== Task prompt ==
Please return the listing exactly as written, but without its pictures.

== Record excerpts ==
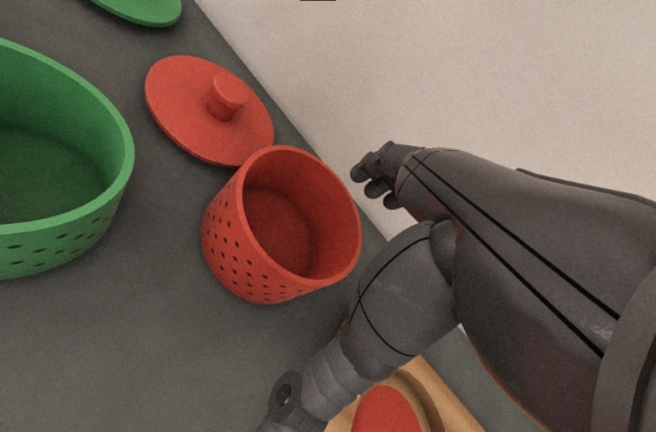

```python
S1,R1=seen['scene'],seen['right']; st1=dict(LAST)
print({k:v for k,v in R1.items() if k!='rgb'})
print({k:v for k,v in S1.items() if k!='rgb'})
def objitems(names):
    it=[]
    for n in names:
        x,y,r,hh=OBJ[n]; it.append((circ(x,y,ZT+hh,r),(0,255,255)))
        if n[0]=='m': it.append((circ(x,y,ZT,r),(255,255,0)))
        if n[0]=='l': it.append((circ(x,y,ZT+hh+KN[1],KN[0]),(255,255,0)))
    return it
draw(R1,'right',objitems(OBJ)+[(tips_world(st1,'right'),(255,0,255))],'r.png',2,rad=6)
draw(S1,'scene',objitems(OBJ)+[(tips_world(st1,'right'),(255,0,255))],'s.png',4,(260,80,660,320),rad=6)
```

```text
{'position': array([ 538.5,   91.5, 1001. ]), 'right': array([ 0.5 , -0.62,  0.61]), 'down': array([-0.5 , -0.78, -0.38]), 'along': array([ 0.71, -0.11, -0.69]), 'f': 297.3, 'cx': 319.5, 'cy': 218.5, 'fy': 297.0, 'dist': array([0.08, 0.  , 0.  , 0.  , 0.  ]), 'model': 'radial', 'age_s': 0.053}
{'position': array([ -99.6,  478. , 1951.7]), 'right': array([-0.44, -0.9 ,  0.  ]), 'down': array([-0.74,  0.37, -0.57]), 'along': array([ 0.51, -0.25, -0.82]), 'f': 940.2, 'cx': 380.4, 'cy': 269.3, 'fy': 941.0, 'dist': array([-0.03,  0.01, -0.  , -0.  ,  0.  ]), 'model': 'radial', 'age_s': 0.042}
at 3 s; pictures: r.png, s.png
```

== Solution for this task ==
```python
S1,R1=seen['scene'],seen['right']; st1=dict(LAST)
print({k:v for k,v in R1.items() if k!='rgb'})
print({k:v for k,v in S1.items() if k!='rgb'})
def objitems(names):
    it=[]
    for n in names:
        x,y,r,hh=OBJ[n]; it.append((circ(x,y,ZT+hh,r),(0,255,255)))
        if n[0]=='m': it.append((circ(x,y,ZT,r),(255,255,0)))
        if n[0]=='l': it.append((circ(x,y,ZT+hh+KN[1],KN[0]),(255,255,0)))
    return it
draw(R1,'right',objitems(OBJ)+[(tips_world(st1,'right'),(255,0,255))],'r.png',2,rad=6)
draw(S1,'scene',objitems(OBJ)+[(tips_world(st1,'right'),(255,0,255))],'s.png',4,(260,80,660,320),rad=6)
```

```text
{'position': array([ 538.5,   91.5, 1001. ]), 'right': array([ 0.5 , -0.62,  0.61]), 'down': array([-0.5 , -0.78, -0.38]), 'along': array([ 0.71, -0.11, -0.69]), 'f': 297.3, 'cx': 319.5, 'cy': 218.5, 'fy': 297.0, 'dist': array([0.08, 0.  , 0.  , 0.  , 0.  ]), 'model': 'radial', 'age_s': 0.053}
{'position': array([ -99.6,  478. , 1951.7]), 'right': array([-0.44, -0.9 ,  0.  ]), 'down': array([-0.74,  0.37, -0.57]), 'along': array([ 0.51, -0.25, -0.82]), 'f': 940.2, 'cx': 380.4, 'cy': 269.3, 'fy': 941.0, 'dist': array([-0.03,  0.01, -0.  , -0.  ,  0.  ]), 'model': 'radial', 'age_s': 0.042}
at 3 s; pictures: r.png, s.png
```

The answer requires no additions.